There are some grand stories told about the encounters of mountain men with big mean animals in the Ozarks, often panthers or bears. One such encounter involving a panther and Sam Hudson of Newton County, Arkansas was noted by Earnie Deane. Hudson fought the panther with his bare hands and killed it, although "his right arm was badly torn by the beast's fangs and he carried ugly scars the rest of his life." My favorite hero story was recorded by Vance Randolph, and involves Tobe, "near seven feet tall and weighed three hundred pounds." According to Don Holliday, a Taney County native and SMSU professor, this is an Ozarks version of the Beowulf legend.

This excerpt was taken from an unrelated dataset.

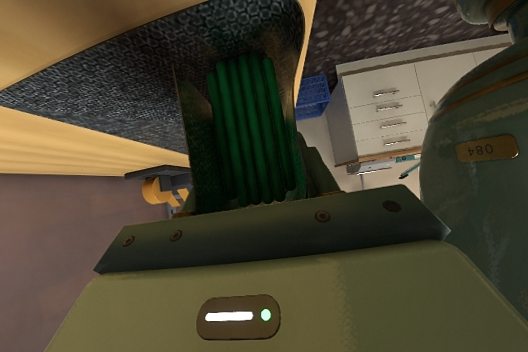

A big bear had been getting into the Widow Tarkey's smokehouse and gobbling up everything in sight, so the widow asked Tobe to come over and kill the varmit. Tobe said he would, but he didn't bring a gun. "The bear ain't got no gun, has he? That makes us even, and I aim to fight him fair."

Well Tobe went over and pretty soon the bear came along and broke into the widow's smokehouse, and Tobe ran out there and him and the bear fought something terrible. After while he came back up the path, and the widow asked, "Did you kill the critter? .... I reckon not, ma'am," said Tobe, "but he won't bother your smokehouse no more." And Tobe threw down about fifty pounds of bear meat. He had just pulled one of that bear's legs out by the roots.

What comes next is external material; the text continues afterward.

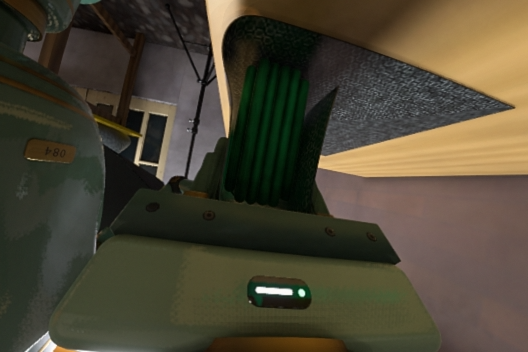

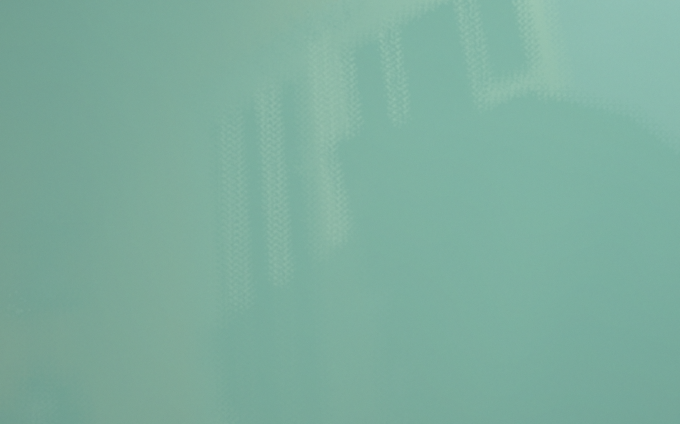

Well, they found the bear the next day up in a cave, and he was dead, and he was missing one of his front legs. Some folks thought the whole story was a lie, because they didn't believe any man was stout enough to pull a bear's leg off like that. But the leg was right there, nailed up over the smokehouse door. "That don't prove nothing," said Wes Galbraith, "they got elk horns nailed on the tavern at Pea Ridge, but nobody claims they tore 'em off a live elk bare-handed."

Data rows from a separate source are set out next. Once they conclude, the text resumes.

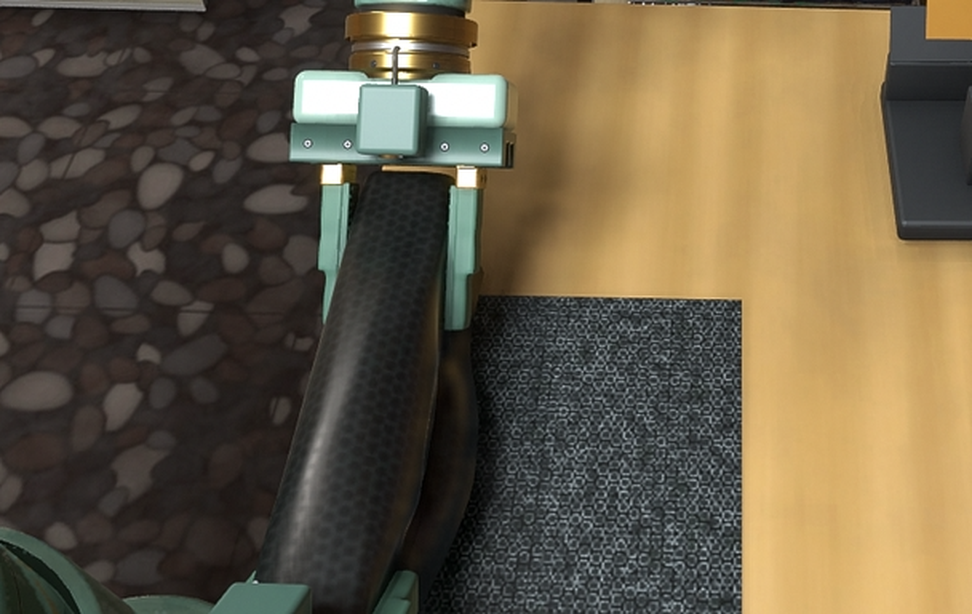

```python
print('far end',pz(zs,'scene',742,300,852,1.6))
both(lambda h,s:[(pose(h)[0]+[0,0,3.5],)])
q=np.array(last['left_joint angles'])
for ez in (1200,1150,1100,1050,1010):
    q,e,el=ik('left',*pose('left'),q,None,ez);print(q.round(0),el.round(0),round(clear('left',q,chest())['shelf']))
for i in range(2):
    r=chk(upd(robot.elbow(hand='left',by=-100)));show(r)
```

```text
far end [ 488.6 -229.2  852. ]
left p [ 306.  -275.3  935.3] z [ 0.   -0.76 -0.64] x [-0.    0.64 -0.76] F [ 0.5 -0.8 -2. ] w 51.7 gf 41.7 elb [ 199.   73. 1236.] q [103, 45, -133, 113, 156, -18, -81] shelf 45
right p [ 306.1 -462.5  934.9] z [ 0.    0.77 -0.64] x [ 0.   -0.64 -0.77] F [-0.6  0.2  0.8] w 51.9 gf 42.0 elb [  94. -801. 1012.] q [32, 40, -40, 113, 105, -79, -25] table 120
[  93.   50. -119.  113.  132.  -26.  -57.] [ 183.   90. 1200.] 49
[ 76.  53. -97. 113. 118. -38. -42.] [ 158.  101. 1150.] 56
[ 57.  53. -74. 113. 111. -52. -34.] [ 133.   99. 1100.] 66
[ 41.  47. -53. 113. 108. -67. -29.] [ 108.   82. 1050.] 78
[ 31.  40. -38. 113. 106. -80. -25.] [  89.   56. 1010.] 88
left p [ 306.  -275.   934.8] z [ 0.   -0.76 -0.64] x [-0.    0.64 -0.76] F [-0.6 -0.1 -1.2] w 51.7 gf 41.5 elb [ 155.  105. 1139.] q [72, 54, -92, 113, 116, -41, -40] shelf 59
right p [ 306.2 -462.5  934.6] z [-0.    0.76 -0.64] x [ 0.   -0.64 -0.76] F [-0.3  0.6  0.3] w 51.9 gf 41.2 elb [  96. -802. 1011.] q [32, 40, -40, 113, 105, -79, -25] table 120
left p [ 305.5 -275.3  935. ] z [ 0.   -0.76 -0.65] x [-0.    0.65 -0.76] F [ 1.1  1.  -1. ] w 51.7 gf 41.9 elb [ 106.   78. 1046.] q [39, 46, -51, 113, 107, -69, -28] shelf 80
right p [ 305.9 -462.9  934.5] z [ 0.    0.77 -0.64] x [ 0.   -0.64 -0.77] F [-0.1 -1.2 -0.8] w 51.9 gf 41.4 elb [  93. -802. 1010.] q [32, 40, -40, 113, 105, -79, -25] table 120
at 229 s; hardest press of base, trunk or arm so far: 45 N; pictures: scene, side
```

Tobe said folks can believe what they want, it's a free country, he said, but if anybody calls him a liar he will pull their arms and legs off one at a time, right in front of the courthouse. Wes Galbraith didn't have anything more to say after that.

Now maybe you understand why I'm mighty slow to call somebody a liar. Improving the truth is a good old Ozarks custom that is likely to be around for a long time to come.